Für die Bürger bedeutet die Stärkung der digitalen Souveränität mehr Sicherheit und Datenschutz. Heimische Lösungen können besser an nationale Gesetze angepasst werden, was den Schutz persönlicher Daten verbessert. Zudem schafft die Förderung lokaler Unternehmen Arbeitsplätze und stärkt die Wirtschaft. Ein Beispiel ist die Entwicklung von sicheren Kommunikationsplattformen, die den Austausch sensibler Informationen innerhalb Österreichs ermöglichen, ohne dass diese Daten das Land verlassen. Dies ist besonders wichtig für Bereiche wie das Gesundheitswesen und die öffentliche Verwaltung, wo der Schutz sensibler Daten oberste Priorität hat.
Laut einer Studie der Europäischen Kommission aus dem Jahr 2024 sind 70% der europäischen Unternehmen in irgendeiner Form von nicht-europäischen Cloud-Diensten abhängig. In Österreich liegt dieser Wert bei 65%, was die Notwendigkeit einer stärkeren nationalen Infrastruktur unterstreicht. Die österreichische Regierung plant, bis 2030 die Abhängigkeit von ausländischen IT-Diensten um 50% zu reduzieren. Dazu sollen Investitionen in Höhe von 1,5 Milliarden Euro in den Aufbau nationaler IT-Infrastrukturen fließen. Diese Maßnahmen sollen nicht nur die Unabhängigkeit stärken, sondern auch die IT-Sicherheit auf ein neues Level heben.
Die Zukunft der digitalen Souveränität in Österreich sieht vielversprechend aus. Mit der Unterstützung der EU und der nationalen Regierung könnten in den nächsten Jahren bedeutende Fortschritte erzielt werden.

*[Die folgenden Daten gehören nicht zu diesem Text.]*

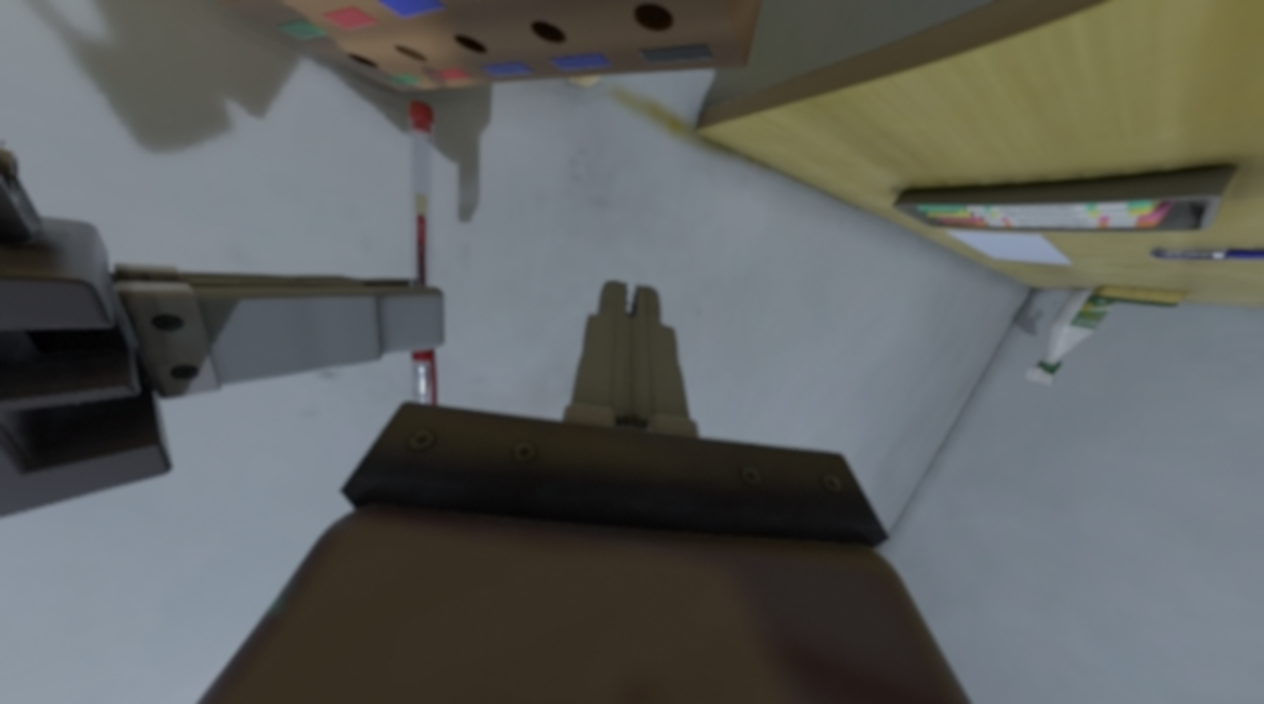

Experten prognostizieren, dass Österreich bis 2030 eine führende Rolle in Europa einnehmen könnte, wenn es um die Entwicklung und Implementierung sicherer und unabhängiger digitaler Infrastrukturen geht. Dies würde nicht nur die nationale Sicherheit erhöhen, sondern auch die Wettbewerbsfähigkeit der österreichischen Wirtschaft auf dem globalen Markt stärken.

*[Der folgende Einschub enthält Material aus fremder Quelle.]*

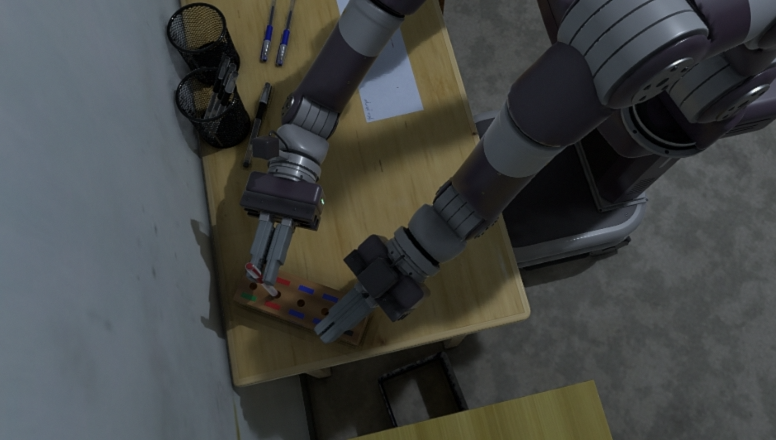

Die digitale Souveränität ist ein entscheidender Faktor für die Zukunft Österreichs. Sie bietet die Möglichkeit, nationale Interessen im digitalen Raum zu schützen und gleichzeitig die heimische Wirtschaft zu stärken. Die aktuellen Maßnahmen der Regierung sind ein wichtiger Schritt in die richtige Richtung, doch es bedarf weiterer Anstrengungen, um die gesetzten Ziele zu erreichen. Die Bürger sind aufgefordert, sich aktiv an dieser Entwicklung zu beteiligen und die Chancen der digitalen Transformation zu nutzen. Weitere Informationen zu diesem Thema finden Sie auf der Website der Europäischen Kommission und in den Veröffentlichungen des österreichischen Wirtschaftsministeriums.